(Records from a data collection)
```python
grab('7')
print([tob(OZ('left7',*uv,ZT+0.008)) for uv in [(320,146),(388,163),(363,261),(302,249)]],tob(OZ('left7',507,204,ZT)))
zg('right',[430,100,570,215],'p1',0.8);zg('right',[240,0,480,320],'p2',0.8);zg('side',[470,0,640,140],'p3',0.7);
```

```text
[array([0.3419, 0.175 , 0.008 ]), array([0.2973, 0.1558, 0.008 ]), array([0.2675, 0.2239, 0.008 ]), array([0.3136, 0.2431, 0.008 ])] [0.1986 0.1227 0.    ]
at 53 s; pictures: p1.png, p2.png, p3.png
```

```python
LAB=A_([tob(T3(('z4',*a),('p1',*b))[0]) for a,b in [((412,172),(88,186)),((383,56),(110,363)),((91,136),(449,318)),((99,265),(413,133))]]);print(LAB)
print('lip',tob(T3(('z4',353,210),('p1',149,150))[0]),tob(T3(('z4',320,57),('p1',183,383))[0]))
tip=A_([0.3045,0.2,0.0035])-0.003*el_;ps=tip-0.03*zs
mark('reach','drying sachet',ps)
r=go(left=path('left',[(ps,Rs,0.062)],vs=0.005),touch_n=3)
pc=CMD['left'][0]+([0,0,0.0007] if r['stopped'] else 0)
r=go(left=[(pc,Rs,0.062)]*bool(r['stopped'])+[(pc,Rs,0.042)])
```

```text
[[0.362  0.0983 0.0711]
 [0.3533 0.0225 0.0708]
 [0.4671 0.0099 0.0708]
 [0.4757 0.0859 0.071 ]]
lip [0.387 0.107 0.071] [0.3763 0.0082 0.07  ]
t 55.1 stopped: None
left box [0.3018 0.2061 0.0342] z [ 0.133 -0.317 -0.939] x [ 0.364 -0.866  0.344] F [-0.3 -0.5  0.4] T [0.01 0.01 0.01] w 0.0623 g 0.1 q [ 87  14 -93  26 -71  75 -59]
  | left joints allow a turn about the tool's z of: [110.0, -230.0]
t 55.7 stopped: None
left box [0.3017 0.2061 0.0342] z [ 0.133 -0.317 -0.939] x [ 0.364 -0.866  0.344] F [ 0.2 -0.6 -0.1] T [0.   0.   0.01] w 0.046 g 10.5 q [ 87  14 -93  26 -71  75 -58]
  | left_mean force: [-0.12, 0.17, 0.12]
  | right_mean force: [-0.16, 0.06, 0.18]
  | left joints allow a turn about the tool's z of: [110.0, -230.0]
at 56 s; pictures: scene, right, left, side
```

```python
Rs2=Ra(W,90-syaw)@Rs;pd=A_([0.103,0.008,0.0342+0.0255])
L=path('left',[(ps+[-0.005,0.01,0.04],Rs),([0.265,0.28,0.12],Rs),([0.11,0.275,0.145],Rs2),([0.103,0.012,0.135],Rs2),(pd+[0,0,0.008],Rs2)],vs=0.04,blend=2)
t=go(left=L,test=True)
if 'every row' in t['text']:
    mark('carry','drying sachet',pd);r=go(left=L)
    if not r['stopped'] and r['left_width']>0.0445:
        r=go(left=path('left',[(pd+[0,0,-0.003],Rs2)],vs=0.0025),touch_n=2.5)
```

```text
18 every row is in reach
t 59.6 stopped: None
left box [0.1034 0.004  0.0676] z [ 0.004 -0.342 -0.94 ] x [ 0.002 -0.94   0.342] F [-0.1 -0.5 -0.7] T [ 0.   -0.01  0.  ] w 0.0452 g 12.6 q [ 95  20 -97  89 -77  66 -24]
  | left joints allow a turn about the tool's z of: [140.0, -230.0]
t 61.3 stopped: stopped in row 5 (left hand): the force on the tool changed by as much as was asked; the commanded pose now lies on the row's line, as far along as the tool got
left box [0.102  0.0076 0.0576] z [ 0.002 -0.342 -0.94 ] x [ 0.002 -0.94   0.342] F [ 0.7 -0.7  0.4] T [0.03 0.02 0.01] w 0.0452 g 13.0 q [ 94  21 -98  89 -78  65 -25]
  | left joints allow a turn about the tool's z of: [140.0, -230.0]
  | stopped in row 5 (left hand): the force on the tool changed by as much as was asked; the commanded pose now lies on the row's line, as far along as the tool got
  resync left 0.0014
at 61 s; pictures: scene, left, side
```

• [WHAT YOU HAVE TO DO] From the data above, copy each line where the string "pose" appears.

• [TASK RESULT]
t 61.3 stopped: stopped in row 5 (left hand): the force on the tool changed by as much as was asked; the commanded pose now lies on the row's line, as far along as the tool got
  | stopped in row 5 (left hand): the force on the tool changed by as much as was asked; the commanded pose now lies on the row's line, as far along as the tool got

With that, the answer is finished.